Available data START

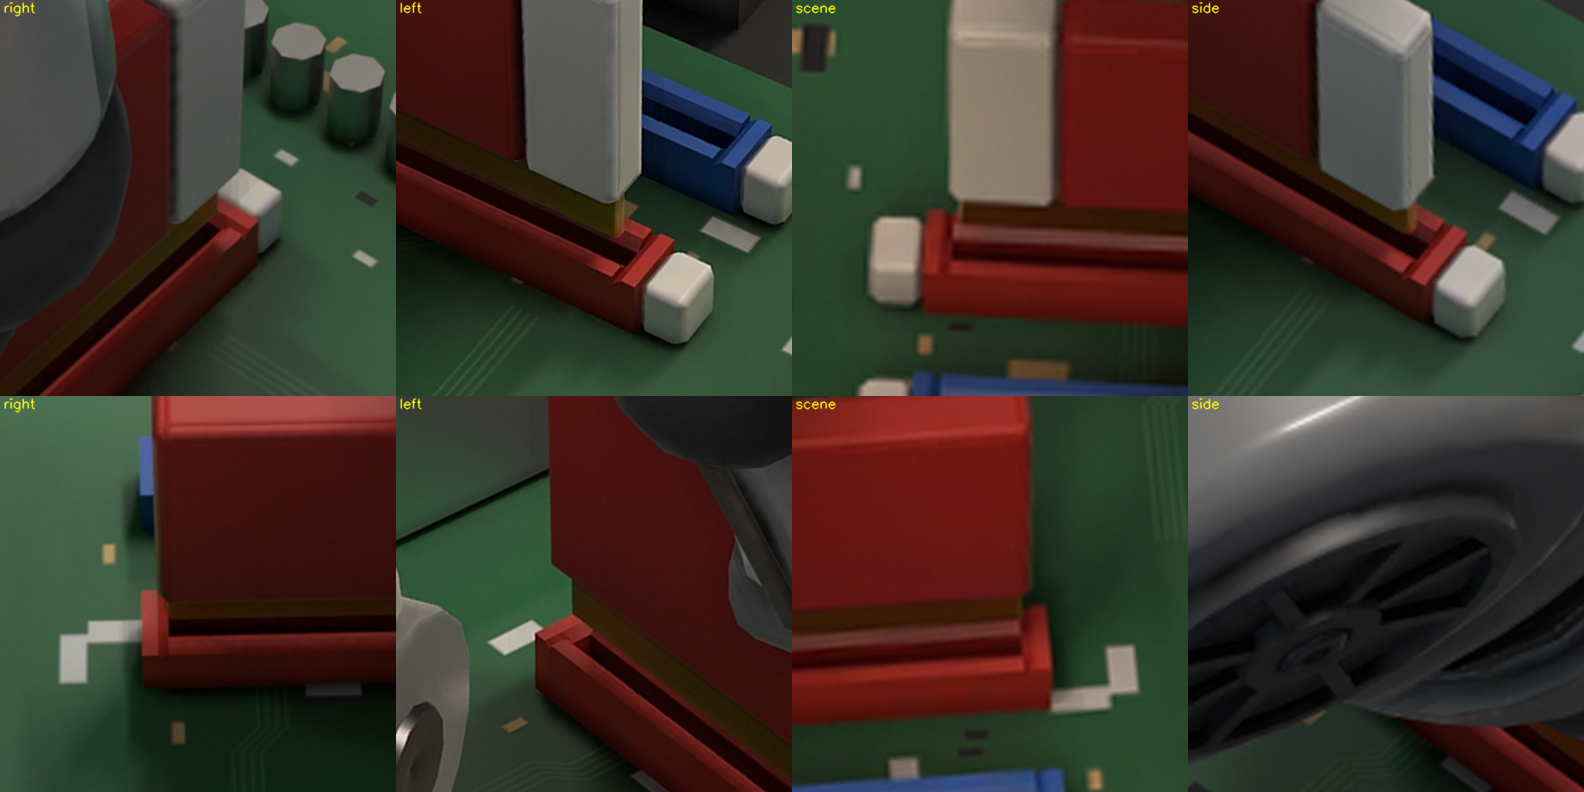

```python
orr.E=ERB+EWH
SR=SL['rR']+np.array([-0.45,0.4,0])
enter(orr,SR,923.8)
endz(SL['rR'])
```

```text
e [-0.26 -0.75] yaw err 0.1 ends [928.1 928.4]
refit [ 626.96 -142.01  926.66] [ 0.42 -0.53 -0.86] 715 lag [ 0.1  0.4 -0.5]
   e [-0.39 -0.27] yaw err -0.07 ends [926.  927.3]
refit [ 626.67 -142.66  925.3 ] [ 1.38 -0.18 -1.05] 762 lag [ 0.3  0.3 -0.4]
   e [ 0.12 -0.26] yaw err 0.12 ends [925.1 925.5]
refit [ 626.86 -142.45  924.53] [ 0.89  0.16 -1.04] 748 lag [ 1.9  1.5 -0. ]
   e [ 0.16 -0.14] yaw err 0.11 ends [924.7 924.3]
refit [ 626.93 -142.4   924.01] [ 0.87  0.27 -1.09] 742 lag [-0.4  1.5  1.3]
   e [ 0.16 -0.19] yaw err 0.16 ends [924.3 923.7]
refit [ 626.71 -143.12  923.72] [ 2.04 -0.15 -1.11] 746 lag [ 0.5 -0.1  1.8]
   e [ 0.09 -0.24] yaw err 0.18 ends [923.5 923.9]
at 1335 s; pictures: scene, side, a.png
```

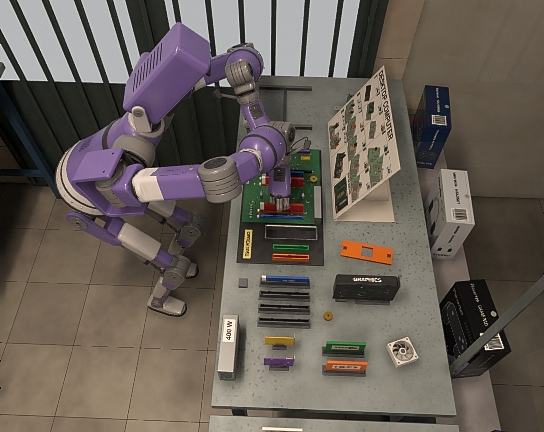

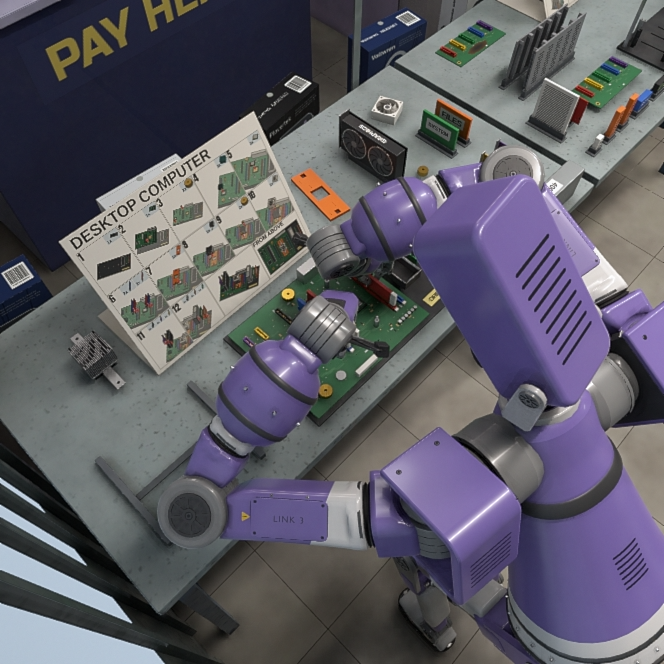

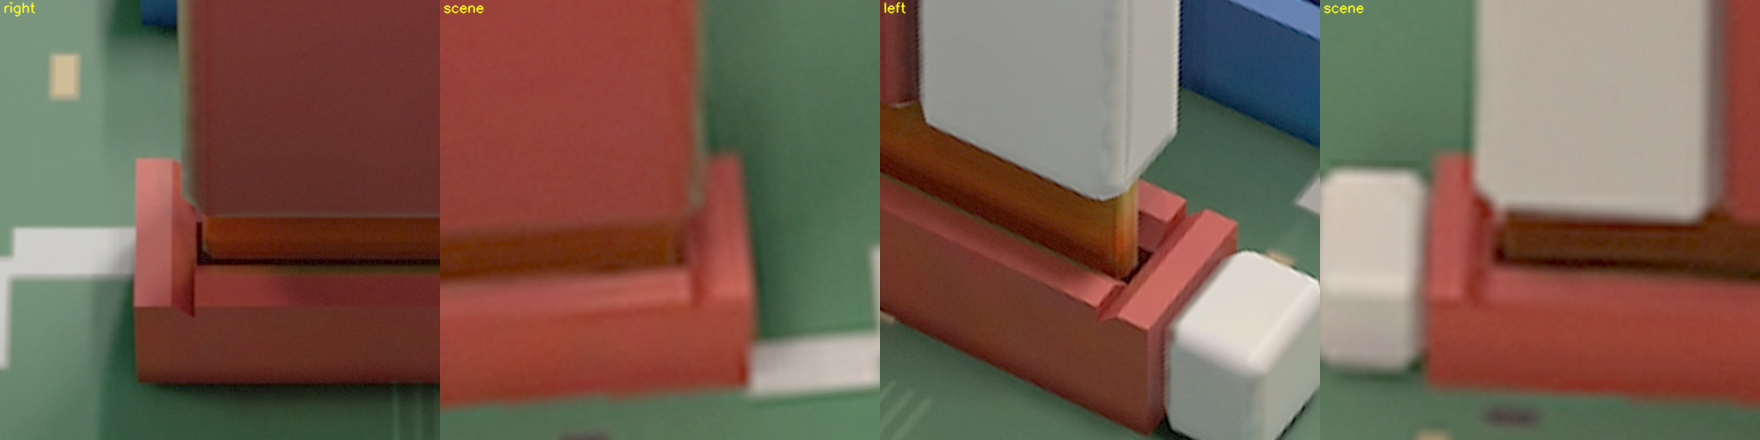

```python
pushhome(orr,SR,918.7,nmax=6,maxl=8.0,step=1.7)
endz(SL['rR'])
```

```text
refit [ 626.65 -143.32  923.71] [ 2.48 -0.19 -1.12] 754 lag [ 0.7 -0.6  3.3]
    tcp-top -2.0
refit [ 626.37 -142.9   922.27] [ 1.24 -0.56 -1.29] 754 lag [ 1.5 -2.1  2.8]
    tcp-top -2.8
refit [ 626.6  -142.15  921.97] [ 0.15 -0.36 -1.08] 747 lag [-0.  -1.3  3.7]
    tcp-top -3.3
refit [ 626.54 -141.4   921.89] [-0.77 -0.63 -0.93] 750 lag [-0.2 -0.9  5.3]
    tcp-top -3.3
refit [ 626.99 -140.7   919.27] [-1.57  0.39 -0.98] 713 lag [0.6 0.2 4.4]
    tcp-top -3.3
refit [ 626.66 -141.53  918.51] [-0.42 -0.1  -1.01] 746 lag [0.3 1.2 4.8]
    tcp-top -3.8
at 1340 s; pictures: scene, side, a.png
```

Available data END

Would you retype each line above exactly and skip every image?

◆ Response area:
```python
orr.E=ERB+EWH
SR=SL['rR']+np.array([-0.45,0.4,0])
enter(orr,SR,923.8)
endz(SL['rR'])
```

```text
e [-0.26 -0.75] yaw err 0.1 ends [928.1 928.4]
refit [ 626.96 -142.01  926.66] [ 0.42 -0.53 -0.86] 715 lag [ 0.1  0.4 -0.5]
   e [-0.39 -0.27] yaw err -0.07 ends [926.  927.3]
refit [ 626.67 -142.66  925.3 ] [ 1.38 -0.18 -1.05] 762 lag [ 0.3  0.3 -0.4]
   e [ 0.12 -0.26] yaw err 0.12 ends [925.1 925.5]
refit [ 626.86 -142.45  924.53] [ 0.89  0.16 -1.04] 748 lag [ 1.9  1.5 -0. ]
   e [ 0.16 -0.14] yaw err 0.11 ends [924.7 924.3]
refit [ 626.93 -142.4   924.01] [ 0.87  0.27 -1.09] 742 lag [-0.4  1.5  1.3]
   e [ 0.16 -0.19] yaw err 0.16 ends [924.3 923.7]
refit [ 626.71 -143.12  923.72] [ 2.04 -0.15 -1.11] 746 lag [ 0.5 -0.1  1.8]
   e [ 0.09 -0.24] yaw err 0.18 ends [923.5 923.9]
at 1335 s; pictures: scene, side, a.png
```




```python
pushhome(orr,SR,918.7,nmax=6,maxl=8.0,step=1.7)
endz(SL['rR'])
```

```text
refit [ 626.65 -143.32  923.71] [ 2.48 -0.19 -1.12] 754 lag [ 0.7 -0.6  3.3]
    tcp-top -2.0
refit [ 626.37 -142.9   922.27] [ 1.24 -0.56 -1.29] 754 lag [ 1.5 -2.1  2.8]
    tcp-top -2.8
refit [ 626.6  -142.15  921.97] [ 0.15 -0.36 -1.08] 747 lag [-0.  -1.3  3.7]
    tcp-top -3.3
refit [ 626.54 -141.4   921.89] [-0.77 -0.63 -0.93] 750 lag [-0.2 -0.9  5.3]
    tcp-top -3.3
refit [ 626.99 -140.7   919.27] [-1.57  0.39 -0.98] 713 lag [0.6 0.2 4.4]
    tcp-top -3.3
refit [ 626.66 -141.53  918.51] [-0.42 -0.1  -1.01] 746 lag [0.3 1.2 4.8]
    tcp-top -3.8
at 1340 s; pictures: scene, side, a.png
```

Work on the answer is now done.